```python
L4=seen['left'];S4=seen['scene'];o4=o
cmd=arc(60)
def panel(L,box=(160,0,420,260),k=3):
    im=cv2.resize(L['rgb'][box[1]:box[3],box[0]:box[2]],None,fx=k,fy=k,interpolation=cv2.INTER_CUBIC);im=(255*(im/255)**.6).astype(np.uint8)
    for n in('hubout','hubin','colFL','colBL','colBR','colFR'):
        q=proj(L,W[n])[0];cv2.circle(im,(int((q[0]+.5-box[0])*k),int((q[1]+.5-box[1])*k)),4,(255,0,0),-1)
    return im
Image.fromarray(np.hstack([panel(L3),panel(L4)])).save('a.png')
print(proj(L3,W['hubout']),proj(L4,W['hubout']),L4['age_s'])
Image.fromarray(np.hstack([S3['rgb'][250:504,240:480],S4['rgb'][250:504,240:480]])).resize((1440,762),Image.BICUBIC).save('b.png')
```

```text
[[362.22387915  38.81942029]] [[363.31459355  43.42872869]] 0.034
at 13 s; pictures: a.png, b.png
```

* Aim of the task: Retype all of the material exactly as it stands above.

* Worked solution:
```python
L4=seen['left'];S4=seen['scene'];o4=o
cmd=arc(60)
def panel(L,box=(160,0,420,260),k=3):
    im=cv2.resize(L['rgb'][box[1]:box[3],box[0]:box[2]],None,fx=k,fy=k,interpolation=cv2.INTER_CUBIC);im=(255*(im/255)**.6).astype(np.uint8)
    for n in('hubout','hubin','colFL','colBL','colBR','colFR'):
        q=proj(L,W[n])[0];cv2.circle(im,(int((q[0]+.5-box[0])*k),int((q[1]+.5-box[1])*k)),4,(255,0,0),-1)
    return im
Image.fromarray(np.hstack([panel(L3),panel(L4)])).save('a.png')
print(proj(L3,W['hubout']),proj(L4,W['hubout']),L4['age_s'])
Image.fromarray(np.hstack([S3['rgb'][250:504,240:480],S4['rgb'][250:504,240:480]])).resize((1440,762),Image.BICUBIC).save('b.png')
```

```text
[[362.22387915  38.81942029]] [[363.31459355  43.42872869]] 0.034
at 13 s; pictures: a.png, b.png
```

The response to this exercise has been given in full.